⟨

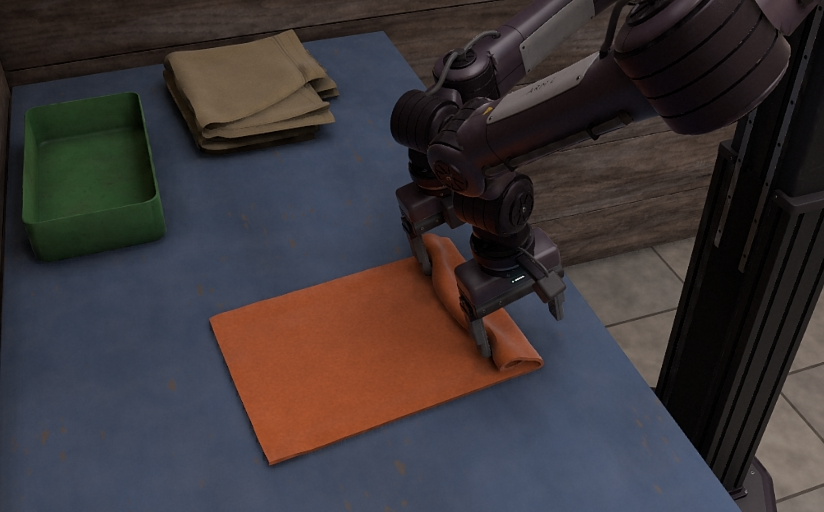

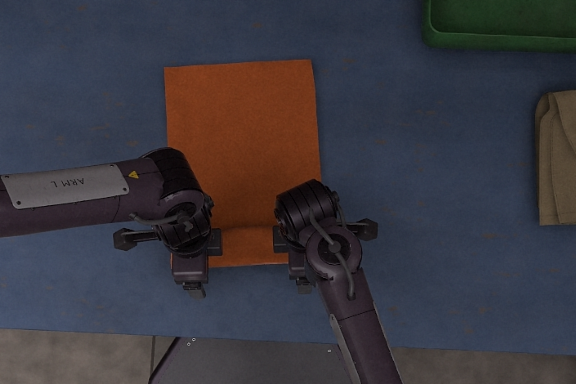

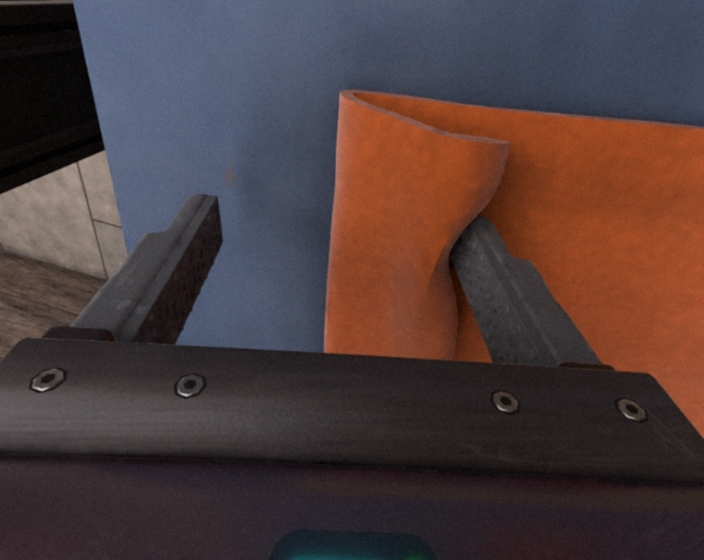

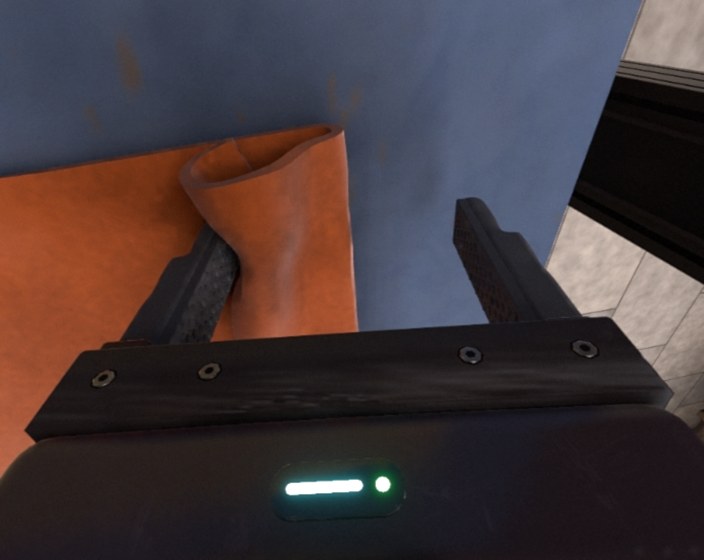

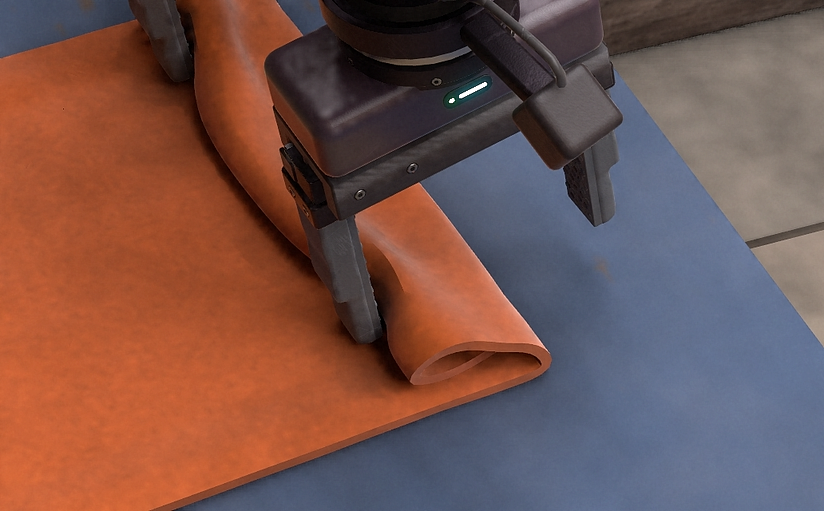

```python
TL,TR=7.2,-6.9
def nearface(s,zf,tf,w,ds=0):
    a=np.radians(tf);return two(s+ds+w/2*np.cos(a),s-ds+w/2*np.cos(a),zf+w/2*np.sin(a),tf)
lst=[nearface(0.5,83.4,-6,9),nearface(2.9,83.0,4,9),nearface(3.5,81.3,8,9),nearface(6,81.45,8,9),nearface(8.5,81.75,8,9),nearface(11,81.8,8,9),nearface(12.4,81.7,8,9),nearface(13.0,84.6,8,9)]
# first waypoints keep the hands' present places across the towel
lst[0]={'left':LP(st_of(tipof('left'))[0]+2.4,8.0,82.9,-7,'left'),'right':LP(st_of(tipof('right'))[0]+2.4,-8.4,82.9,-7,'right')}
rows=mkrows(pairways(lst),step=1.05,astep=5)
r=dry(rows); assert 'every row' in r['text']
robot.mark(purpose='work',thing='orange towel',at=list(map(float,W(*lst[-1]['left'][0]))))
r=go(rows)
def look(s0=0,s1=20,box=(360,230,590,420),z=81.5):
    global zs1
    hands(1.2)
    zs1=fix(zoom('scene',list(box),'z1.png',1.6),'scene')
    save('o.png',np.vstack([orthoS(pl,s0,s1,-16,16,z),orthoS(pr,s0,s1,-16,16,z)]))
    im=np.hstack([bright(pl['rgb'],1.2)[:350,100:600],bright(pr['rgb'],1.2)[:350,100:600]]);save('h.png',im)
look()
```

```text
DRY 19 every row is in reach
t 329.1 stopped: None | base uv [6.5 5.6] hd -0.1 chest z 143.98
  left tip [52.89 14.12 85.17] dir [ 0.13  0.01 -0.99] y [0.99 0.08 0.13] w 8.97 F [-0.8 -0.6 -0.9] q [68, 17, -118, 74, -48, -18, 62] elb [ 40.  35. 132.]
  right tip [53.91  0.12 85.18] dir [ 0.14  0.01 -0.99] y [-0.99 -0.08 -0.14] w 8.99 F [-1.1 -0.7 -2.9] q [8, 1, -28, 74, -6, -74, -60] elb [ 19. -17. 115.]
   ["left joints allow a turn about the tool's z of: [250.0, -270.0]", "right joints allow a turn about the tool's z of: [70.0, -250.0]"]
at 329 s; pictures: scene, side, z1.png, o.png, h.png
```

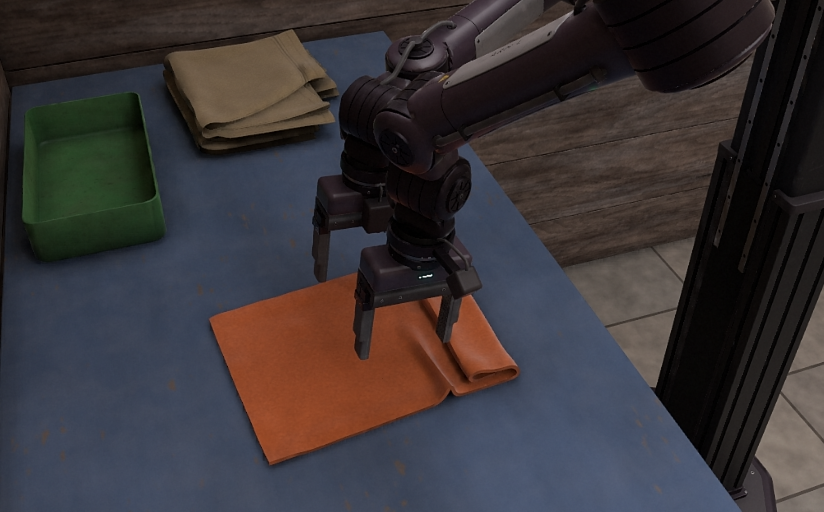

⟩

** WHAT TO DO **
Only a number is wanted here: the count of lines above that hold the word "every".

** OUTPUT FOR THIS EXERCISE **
2